So you want to build muscle at home rather than joining a regular gym?

No problem. There’s absolutely no reason why you can’t execute an effective muscle building workout from home without ever setting foot in a commercial gym.

Personally, I think working out from home is great. My first 2 years of training (where I made a massive “skinny to muscular” transformation, I might add)were done in my basement with nothing more than a few basic pieces of equipment.

Your reasons for wanting to build muscle at home could be any number of things…

Maybe you’re tight on cash right now and want to save the gym membership cost.

Maybe you have a busy schedule and want to save time by working out at home.

Maybe you’re a complete beginner and feel uncomfortable training in a regular gym setting at the moment. (Side note: As long as you’re working hard, nobody in the gym could care less what you’re doing and there’s no reason to be embarrassed. That said, if you really do feel uncomfortable due to your inexperience, that’s fine too, and I know the feeling myself.)

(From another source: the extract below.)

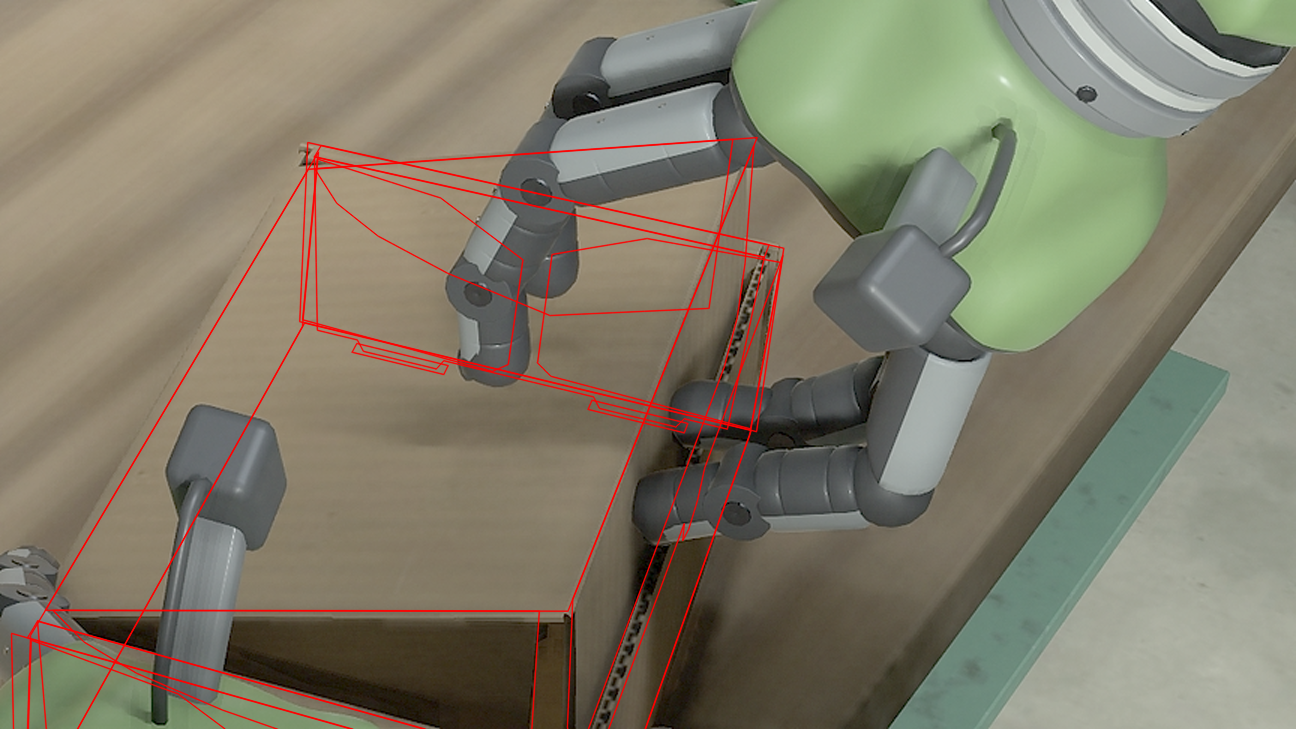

Whatever your reason is, don’t worry.

Training from home can be equally effective and affords you several advantages…

You don’t have to worry about travel time to and from the gym. You can simply slip downstairs (or wherever your gym setup is) whenever you feel like it and know that all of your training equipment is right there waiting.

You can listen to any kind of music you want, as loud as you want, and not have to worry about bothering anyone around you.

You can grunt, yelp or scream through your sets if you’re in the mood (hey, deadlifting to failure is not easy) without the gym attendant tapping you on the shoulder.

And when your workout is over you can sprawl out on the floor in exhaustion knowing that your couch, kitchen, TV and whatever else is just a few steps away.

All that said, if you really want to build muscle at home and make some serious gains, you’re going to need to invest in the proper setup.

Body weight exercises without any equipment at all can have their place in the beginning but are not a solution to long term muscle size and strength gains.

A pair of 10 pound dumbbells and some rubber tubing is also not going to cut it. Nor will any fancy workout gizmos or home gyms you might have seen on the 3am infomercials.

What we’re talking about here is a legit home gym setup for maximizing muscle growth and strength gains. The good news is that it’s actually pretty straightforward and doesn’t require the use of anything fancy or overly expensive.

If you want to build muscle at home as effectively as possible, here is the equipment you’re going to need…

How To Build Muscle At Home: Equipment Needed

1) Barbell and freeweight plates.

This one piece of equipment alone will allow you to perform an almost endless number of highly effective muscle building exercises.

Rather than settling for cheap plastic weights, go with a high quality cast iron set that will last you over the long run.

You also need to make sure that you purchase enough weight so that you can continually progress from week to week. The entire basis of achieving continual muscle growth is progressive overload, and if you “outgrow” your weight set your muscle gains will be stuck in limbo.

2) Adjustable Dumbbells.

This includes 2 individual dumbbell handles, weight plates and locks so that you can manually set the dumbbell weight on your own. This is far more efficient and cost-effective than buying an entire set of static dumbbells.

Try to find a complete weight set that includes the barbell, dumbbell handles and weight plates all together in a single package.

3) A bench with incline adjustments.

A sturdy, high quality bench is a must-have for performing your bench presses, overhead dumbbell presses and other seated movements. Go with a bench that has an incline adjustment and that also has safety catches if you’re planning to train alone.

4) A chin-up bar.

A simple 15-25 dollar chin-up bar that attaches to your doorframe will work just fine and is important for performing vertical pulling movements, such as overhand and underhand chins.

5) A squat rack.

This will be the trickiest piece of equipment to get a hold of, as a full squat rack can be pricey. However, if you’re training at home without machines and want to achieve the best leg development possible, basic freeweight squats are an irreplaceable movement.

If you don’t have the money or available space for a squat rack then you’ll have to be creative. The bottom line is that you need some sort of setup that allows you to safely unrack a loaded bar, perform a set of squats, and then either re-rack the bar or drop it onto a safety catch or the floor.

You should never, ever perform squats unless you have a safe place to drop the bar in case your strength gives out. Certain types of squat racks also have a chin-up bar built in, so you can kill 2 birds with 1 stone if you do buy one.

If you really have no way of performing barbell squats at home (or if you’re simply not concerned with absolutely maximizing your leg gains) then you can still get by with other movements like barbell hack squats, zercher squats, dumbbell squats, dumbbell lunges and dumbbell step-ups.

So there you have it; the 5 simple pieces of equipment you need to setup an effective gym and build muscle at home.

As long as you invest in these basic tools you can execute an equally effective workout without ever joining a regular gym.